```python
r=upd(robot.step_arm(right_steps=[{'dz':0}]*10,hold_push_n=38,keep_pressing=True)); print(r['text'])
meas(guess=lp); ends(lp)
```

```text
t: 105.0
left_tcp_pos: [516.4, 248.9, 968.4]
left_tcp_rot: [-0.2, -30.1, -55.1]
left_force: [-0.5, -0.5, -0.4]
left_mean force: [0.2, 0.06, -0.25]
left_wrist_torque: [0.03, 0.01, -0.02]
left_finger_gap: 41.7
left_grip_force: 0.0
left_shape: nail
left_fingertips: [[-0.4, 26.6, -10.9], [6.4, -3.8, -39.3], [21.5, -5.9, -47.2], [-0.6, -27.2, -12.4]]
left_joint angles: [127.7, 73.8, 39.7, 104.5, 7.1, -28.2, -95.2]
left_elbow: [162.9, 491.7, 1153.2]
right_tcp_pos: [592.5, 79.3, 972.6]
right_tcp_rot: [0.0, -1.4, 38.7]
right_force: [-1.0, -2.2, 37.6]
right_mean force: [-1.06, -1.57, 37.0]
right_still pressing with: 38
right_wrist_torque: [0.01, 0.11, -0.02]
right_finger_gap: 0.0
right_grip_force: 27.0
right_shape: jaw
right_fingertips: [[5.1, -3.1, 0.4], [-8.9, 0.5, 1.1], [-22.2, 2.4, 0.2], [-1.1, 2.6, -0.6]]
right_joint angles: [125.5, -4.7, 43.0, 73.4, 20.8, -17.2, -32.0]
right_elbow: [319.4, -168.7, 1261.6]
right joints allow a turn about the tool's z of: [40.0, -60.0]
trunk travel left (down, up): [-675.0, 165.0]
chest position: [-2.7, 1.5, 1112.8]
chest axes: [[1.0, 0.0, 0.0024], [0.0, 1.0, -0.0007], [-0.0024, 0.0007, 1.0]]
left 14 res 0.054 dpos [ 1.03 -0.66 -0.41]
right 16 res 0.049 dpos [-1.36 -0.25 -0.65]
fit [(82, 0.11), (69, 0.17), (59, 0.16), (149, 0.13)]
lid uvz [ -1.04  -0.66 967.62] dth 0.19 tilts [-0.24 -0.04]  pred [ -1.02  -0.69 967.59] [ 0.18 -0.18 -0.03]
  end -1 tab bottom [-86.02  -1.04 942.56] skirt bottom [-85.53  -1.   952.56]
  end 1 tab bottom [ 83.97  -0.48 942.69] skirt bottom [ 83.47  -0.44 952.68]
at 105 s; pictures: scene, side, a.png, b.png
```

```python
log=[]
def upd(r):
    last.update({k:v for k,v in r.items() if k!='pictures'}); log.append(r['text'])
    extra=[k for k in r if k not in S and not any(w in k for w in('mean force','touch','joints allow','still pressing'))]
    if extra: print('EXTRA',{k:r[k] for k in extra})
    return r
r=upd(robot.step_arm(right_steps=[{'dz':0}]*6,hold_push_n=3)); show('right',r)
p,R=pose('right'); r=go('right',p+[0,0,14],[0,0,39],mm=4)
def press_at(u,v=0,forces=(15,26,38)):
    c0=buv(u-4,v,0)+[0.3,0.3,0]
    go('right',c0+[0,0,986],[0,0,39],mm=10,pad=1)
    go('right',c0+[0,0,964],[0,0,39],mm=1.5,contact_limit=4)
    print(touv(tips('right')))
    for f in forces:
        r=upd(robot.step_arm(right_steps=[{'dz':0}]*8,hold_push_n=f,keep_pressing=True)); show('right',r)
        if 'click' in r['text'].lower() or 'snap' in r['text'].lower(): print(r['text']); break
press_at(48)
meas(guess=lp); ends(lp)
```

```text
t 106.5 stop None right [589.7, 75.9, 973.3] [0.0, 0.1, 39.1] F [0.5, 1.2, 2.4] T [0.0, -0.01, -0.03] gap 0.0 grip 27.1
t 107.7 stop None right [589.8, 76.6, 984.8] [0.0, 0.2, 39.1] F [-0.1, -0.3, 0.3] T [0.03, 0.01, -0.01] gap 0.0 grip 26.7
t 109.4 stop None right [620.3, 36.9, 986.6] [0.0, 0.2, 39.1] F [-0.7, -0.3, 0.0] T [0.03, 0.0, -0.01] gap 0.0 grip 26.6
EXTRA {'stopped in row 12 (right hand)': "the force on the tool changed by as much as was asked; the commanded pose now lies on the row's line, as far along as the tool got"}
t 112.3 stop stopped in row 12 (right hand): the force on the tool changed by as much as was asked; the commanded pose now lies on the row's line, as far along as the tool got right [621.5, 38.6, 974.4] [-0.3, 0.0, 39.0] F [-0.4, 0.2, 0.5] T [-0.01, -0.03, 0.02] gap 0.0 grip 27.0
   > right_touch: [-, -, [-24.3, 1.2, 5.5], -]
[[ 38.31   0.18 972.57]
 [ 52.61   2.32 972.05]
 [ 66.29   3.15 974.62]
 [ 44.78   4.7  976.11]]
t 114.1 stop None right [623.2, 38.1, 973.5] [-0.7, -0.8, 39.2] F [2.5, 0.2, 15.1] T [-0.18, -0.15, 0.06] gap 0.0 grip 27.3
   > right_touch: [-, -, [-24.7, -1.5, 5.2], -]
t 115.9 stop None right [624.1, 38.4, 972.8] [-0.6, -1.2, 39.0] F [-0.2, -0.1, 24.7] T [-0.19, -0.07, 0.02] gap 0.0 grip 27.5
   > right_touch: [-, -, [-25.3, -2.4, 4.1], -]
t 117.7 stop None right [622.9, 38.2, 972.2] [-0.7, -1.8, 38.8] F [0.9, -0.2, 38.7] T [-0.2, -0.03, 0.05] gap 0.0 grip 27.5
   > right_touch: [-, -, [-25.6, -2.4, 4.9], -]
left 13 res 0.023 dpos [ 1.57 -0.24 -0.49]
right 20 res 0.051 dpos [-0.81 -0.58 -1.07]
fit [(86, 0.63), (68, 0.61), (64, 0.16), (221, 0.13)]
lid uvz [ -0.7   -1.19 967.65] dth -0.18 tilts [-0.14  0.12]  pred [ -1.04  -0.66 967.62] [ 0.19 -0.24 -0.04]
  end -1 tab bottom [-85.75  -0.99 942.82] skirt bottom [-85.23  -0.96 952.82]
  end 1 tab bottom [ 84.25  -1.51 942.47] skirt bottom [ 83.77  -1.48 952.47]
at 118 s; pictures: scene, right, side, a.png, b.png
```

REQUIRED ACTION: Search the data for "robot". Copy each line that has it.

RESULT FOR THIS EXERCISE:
r=upd(robot.step_arm(right_steps=[{'dz':0}]*10,hold_push_n=38,keep_pressing=True)); print(r['text'])
r=upd(robot.step_arm(right_steps=[{'dz':0}]*6,hold_push_n=3)); show('right',r)
        r=upd(robot.step_arm(right_steps=[{'dz':0}]*8,hold_push_n=f,keep_pressing=True)); show('right',r)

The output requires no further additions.